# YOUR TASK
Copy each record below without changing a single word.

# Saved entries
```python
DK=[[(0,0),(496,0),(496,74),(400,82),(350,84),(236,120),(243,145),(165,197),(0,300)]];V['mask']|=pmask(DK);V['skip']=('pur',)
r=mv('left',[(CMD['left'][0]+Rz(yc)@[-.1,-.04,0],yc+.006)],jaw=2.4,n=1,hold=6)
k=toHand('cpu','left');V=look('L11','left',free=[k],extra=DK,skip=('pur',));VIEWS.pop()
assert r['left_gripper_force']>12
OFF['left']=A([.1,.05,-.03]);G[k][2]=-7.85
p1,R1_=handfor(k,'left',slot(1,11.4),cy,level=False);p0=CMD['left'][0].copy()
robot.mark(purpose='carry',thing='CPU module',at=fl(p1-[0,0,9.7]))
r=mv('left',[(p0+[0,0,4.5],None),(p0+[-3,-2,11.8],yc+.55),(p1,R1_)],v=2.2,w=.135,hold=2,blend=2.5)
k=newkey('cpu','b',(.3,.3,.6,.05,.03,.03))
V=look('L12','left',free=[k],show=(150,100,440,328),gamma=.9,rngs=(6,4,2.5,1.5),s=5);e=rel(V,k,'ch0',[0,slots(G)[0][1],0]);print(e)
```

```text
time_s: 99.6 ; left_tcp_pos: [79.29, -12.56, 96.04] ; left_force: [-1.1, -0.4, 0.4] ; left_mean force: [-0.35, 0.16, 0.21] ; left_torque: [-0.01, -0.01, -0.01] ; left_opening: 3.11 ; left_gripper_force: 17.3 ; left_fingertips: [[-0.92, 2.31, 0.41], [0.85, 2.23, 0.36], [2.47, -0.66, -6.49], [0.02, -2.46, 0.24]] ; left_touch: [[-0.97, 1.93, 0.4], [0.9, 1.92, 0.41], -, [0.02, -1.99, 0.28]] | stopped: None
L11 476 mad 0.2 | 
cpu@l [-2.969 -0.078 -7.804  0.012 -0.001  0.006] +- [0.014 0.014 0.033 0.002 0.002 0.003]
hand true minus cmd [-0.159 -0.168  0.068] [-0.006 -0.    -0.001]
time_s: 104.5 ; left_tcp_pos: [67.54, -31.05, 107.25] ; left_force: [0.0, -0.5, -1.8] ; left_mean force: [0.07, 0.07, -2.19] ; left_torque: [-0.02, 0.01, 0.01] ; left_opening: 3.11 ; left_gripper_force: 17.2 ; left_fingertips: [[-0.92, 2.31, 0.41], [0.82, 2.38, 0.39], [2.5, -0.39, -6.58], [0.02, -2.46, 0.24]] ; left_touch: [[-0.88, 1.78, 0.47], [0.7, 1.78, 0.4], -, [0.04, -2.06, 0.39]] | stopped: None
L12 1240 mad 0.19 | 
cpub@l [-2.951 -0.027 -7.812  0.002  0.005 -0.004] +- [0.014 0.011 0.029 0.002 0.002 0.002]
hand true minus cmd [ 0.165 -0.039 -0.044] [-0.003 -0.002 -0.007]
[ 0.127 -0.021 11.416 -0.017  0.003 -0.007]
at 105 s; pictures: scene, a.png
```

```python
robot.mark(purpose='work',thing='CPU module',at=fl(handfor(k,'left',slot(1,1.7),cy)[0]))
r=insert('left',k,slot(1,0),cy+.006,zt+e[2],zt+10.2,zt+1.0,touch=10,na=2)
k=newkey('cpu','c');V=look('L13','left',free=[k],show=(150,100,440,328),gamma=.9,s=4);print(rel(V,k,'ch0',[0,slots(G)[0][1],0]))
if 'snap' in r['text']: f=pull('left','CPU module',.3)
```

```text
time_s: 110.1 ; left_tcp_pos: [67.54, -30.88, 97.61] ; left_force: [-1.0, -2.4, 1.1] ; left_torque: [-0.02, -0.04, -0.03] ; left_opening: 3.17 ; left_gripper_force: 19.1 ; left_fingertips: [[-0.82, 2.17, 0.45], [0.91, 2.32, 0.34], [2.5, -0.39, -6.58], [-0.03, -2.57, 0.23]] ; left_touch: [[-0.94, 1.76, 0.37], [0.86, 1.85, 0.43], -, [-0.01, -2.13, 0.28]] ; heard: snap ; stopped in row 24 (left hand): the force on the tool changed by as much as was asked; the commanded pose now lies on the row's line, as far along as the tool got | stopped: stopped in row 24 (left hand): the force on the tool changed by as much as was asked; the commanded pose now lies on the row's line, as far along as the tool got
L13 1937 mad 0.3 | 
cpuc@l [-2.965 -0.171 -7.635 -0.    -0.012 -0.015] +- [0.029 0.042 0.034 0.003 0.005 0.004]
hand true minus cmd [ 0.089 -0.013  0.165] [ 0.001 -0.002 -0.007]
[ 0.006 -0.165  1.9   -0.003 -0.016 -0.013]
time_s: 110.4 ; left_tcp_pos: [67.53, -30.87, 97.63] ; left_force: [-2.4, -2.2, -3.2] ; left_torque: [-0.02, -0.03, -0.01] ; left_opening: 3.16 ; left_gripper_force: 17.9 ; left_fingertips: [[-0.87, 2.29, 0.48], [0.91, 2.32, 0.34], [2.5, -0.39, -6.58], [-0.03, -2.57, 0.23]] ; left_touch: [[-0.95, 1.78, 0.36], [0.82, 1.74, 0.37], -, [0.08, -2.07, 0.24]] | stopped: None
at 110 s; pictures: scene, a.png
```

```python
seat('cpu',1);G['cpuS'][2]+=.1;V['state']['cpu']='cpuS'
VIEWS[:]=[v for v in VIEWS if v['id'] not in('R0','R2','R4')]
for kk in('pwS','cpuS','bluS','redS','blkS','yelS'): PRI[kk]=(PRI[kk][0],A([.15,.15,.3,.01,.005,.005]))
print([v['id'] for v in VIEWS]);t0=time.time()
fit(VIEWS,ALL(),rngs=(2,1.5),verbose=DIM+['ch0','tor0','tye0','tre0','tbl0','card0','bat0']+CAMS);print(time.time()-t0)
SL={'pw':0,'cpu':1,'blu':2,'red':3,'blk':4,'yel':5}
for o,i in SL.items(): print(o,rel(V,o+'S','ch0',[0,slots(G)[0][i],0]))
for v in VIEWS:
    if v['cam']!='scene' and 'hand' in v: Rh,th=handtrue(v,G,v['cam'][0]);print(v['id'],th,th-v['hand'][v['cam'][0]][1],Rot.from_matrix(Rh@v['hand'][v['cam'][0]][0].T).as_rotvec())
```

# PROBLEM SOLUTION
```python
DK=[[(0,0),(496,0),(496,74),(400,82),(350,84),(236,120),(243,145),(165,197),(0,300)]];V['mask']|=pmask(DK);V['skip']=('pur',)
r=mv('left',[(CMD['left'][0]+Rz(yc)@[-.1,-.04,0],yc+.006)],jaw=2.4,n=1,hold=6)
k=toHand('cpu','left');V=look('L11','left',free=[k],extra=DK,skip=('pur',));VIEWS.pop()
assert r['left_gripper_force']>12
OFF['left']=A([.1,.05,-.03]);G[k][2]=-7.85
p1,R1_=handfor(k,'left',slot(1,11.4),cy,level=False);p0=CMD['left'][0].copy()
robot.mark(purpose='carry',thing='CPU module',at=fl(p1-[0,0,9.7]))
r=mv('left',[(p0+[0,0,4.5],None),(p0+[-3,-2,11.8],yc+.55),(p1,R1_)],v=2.2,w=.135,hold=2,blend=2.5)
k=newkey('cpu','b',(.3,.3,.6,.05,.03,.03))
V=look('L12','left',free=[k],show=(150,100,440,328),gamma=.9,rngs=(6,4,2.5,1.5),s=5);e=rel(V,k,'ch0',[0,slots(G)[0][1],0]);print(e)
```

```text
time_s: 99.6 ; left_tcp_pos: [79.29, -12.56, 96.04] ; left_force: [-1.1, -0.4, 0.4] ; left_mean force: [-0.35, 0.16, 0.21] ; left_torque: [-0.01, -0.01, -0.01] ; left_opening: 3.11 ; left_gripper_force: 17.3 ; left_fingertips: [[-0.92, 2.31, 0.41], [0.85, 2.23, 0.36], [2.47, -0.66, -6.49], [0.02, -2.46, 0.24]] ; left_touch: [[-0.97, 1.93, 0.4], [0.9, 1.92, 0.41], -, [0.02, -1.99, 0.28]] | stopped: None
L11 476 mad 0.2 | 
cpu@l [-2.969 -0.078 -7.804  0.012 -0.001  0.006] +- [0.014 0.014 0.033 0.002 0.002 0.003]
hand true minus cmd [-0.159 -0.168  0.068] [-0.006 -0.    -0.001]
time_s: 104.5 ; left_tcp_pos: [67.54, -31.05, 107.25] ; left_force: [0.0, -0.5, -1.8] ; left_mean force: [0.07, 0.07, -2.19] ; left_torque: [-0.02, 0.01, 0.01] ; left_opening: 3.11 ; left_gripper_force: 17.2 ; left_fingertips: [[-0.92, 2.31, 0.41], [0.82, 2.38, 0.39], [2.5, -0.39, -6.58], [0.02, -2.46, 0.24]] ; left_touch: [[-0.88, 1.78, 0.47], [0.7, 1.78, 0.4], -, [0.04, -2.06, 0.39]] | stopped: None
L12 1240 mad 0.19 | 
cpub@l [-2.951 -0.027 -7.812  0.002  0.005 -0.004] +- [0.014 0.011 0.029 0.002 0.002 0.002]
hand true minus cmd [ 0.165 -0.039 -0.044] [-0.003 -0.002 -0.007]
[ 0.127 -0.021 11.416 -0.017  0.003 -0.007]
at 105 s; pictures: scene, a.png
```

```python
robot.mark(purpose='work',thing='CPU module',at=fl(handfor(k,'left',slot(1,1.7),cy)[0]))
r=insert('left',k,slot(1,0),cy+.006,zt+e[2],zt+10.2,zt+1.0,touch=10,na=2)
k=newkey('cpu','c');V=look('L13','left',free=[k],show=(150,100,440,328),gamma=.9,s=4);print(rel(V,k,'ch0',[0,slots(G)[0][1],0]))
if 'snap' in r['text']: f=pull('left','CPU module',.3)
```

```text
time_s: 110.1 ; left_tcp_pos: [67.54, -30.88, 97.61] ; left_force: [-1.0, -2.4, 1.1] ; left_torque: [-0.02, -0.04, -0.03] ; left_opening: 3.17 ; left_gripper_force: 19.1 ; left_fingertips: [[-0.82, 2.17, 0.45], [0.91, 2.32, 0.34], [2.5, -0.39, -6.58], [-0.03, -2.57, 0.23]] ; left_touch: [[-0.94, 1.76, 0.37], [0.86, 1.85, 0.43], -, [-0.01, -2.13, 0.28]] ; heard: snap ; stopped in row 24 (left hand): the force on the tool changed by as much as was asked; the commanded pose now lies on the row's line, as far along as the tool got | stopped: stopped in row 24 (left hand): the force on the tool changed by as much as was asked; the commanded pose now lies on the row's line, as far along as the tool got
L13 1937 mad 0.3 | 
cpuc@l [-2.965 -0.171 -7.635 -0.    -0.012 -0.015] +- [0.029 0.042 0.034 0.003 0.005 0.004]
hand true minus cmd [ 0.089 -0.013  0.165] [ 0.001 -0.002 -0.007]
[ 0.006 -0.165  1.9   -0.003 -0.016 -0.013]
time_s: 110.4 ; left_tcp_pos: [67.53, -30.87, 97.63] ; left_force: [-2.4, -2.2, -3.2] ; left_torque: [-0.02, -0.03, -0.01] ; left_opening: 3.16 ; left_gripper_force: 17.9 ; left_fingertips: [[-0.87, 2.29, 0.48], [0.91, 2.32, 0.34], [2.5, -0.39, -6.58], [-0.03, -2.57, 0.23]] ; left_touch: [[-0.95, 1.78, 0.36], [0.82, 1.74, 0.37], -, [0.08, -2.07, 0.24]] | stopped: None
at 110 s; pictures: scene, a.png
```

```python
seat('cpu',1);G['cpuS'][2]+=.1;V['state']['cpu']='cpuS'
VIEWS[:]=[v for v in VIEWS if v['id'] not in('R0','R2','R4')]
for kk in('pwS','cpuS','bluS','redS','blkS','yelS'): PRI[kk]=(PRI[kk][0],A([.15,.15,.3,.01,.005,.005]))
print([v['id'] for v in VIEWS]);t0=time.time()
fit(VIEWS,ALL(),rngs=(2,1.5),verbose=DIM+['ch0','tor0','tye0','tre0','tbl0','card0','bat0']+CAMS);print(time.time()-t0)
SL={'pw':0,'cpu':1,'blu':2,'red':3,'blk':4,'yel':5}
for o,i in SL.items(): print(o,rel(V,o+'S','ch0',[0,slots(G)[0][i],0]))
for v in VIEWS:
    if v['cam']!='scene' and 'hand' in v: Rh,th=handtrue(v,G,v['cam'][0]);print(v['id'],th,th-v['hand'][v['cam'][0]][1],Rot.from_matrix(Rh@v['hand'][v['cam'][0]][0].T).as_rotvec())
```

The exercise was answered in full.